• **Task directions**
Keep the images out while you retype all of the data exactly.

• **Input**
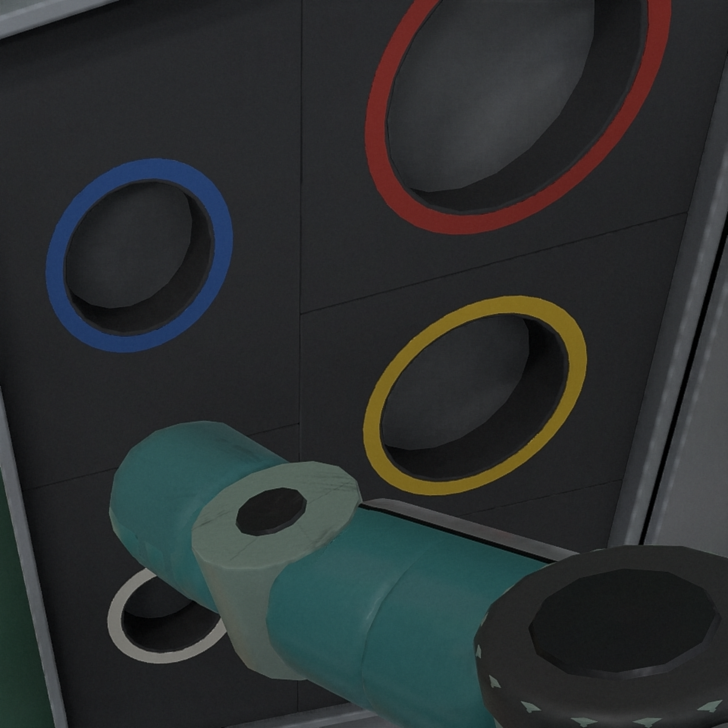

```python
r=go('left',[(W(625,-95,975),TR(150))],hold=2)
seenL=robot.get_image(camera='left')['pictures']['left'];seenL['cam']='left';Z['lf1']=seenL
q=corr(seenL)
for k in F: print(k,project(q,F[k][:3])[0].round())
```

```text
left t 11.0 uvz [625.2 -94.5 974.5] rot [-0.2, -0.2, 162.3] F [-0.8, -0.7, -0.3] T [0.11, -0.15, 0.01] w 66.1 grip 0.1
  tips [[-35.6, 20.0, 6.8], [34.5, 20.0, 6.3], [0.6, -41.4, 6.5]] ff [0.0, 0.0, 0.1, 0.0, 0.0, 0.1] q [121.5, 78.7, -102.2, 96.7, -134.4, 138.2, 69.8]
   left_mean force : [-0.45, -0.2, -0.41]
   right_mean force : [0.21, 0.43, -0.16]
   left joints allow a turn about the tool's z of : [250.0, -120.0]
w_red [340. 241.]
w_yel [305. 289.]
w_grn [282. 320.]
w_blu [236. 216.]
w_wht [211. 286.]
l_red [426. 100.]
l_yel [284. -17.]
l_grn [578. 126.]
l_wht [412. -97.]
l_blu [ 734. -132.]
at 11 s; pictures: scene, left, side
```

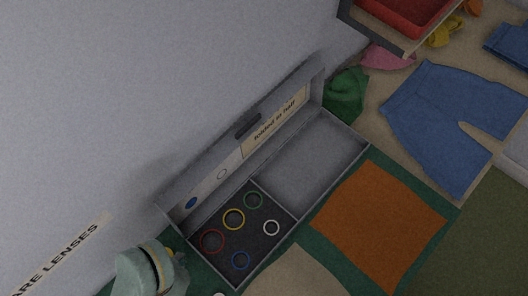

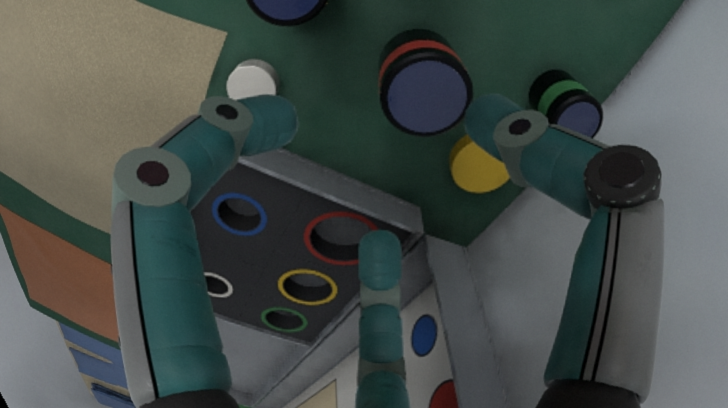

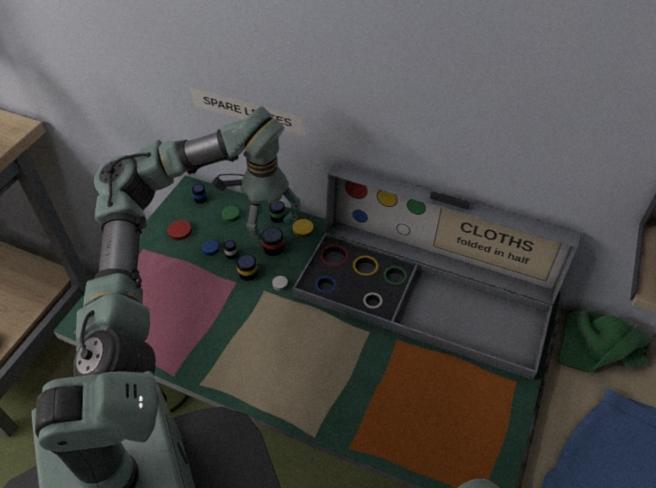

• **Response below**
```python
r=go('left',[(W(625,-95,975),TR(150))],hold=2)
seenL=robot.get_image(camera='left')['pictures']['left'];seenL['cam']='left';Z['lf1']=seenL
q=corr(seenL)
for k in F: print(k,project(q,F[k][:3])[0].round())
```

```text
left t 11.0 uvz [625.2 -94.5 974.5] rot [-0.2, -0.2, 162.3] F [-0.8, -0.7, -0.3] T [0.11, -0.15, 0.01] w 66.1 grip 0.1
  tips [[-35.6, 20.0, 6.8], [34.5, 20.0, 6.3], [0.6, -41.4, 6.5]] ff [0.0, 0.0, 0.1, 0.0, 0.0, 0.1] q [121.5, 78.7, -102.2, 96.7, -134.4, 138.2, 69.8]
   left_mean force : [-0.45, -0.2, -0.41]
   right_mean force : [0.21, 0.43, -0.16]
   left joints allow a turn about the tool's z of : [250.0, -120.0]
w_red [340. 241.]
w_yel [305. 289.]
w_grn [282. 320.]
w_blu [236. 216.]
w_wht [211. 286.]
l_red [426. 100.]
l_yel [284. -17.]
l_grn [578. 126.]
l_wht [412. -97.]
l_blu [ 734. -132.]
at 11 s; pictures: scene, left, side
```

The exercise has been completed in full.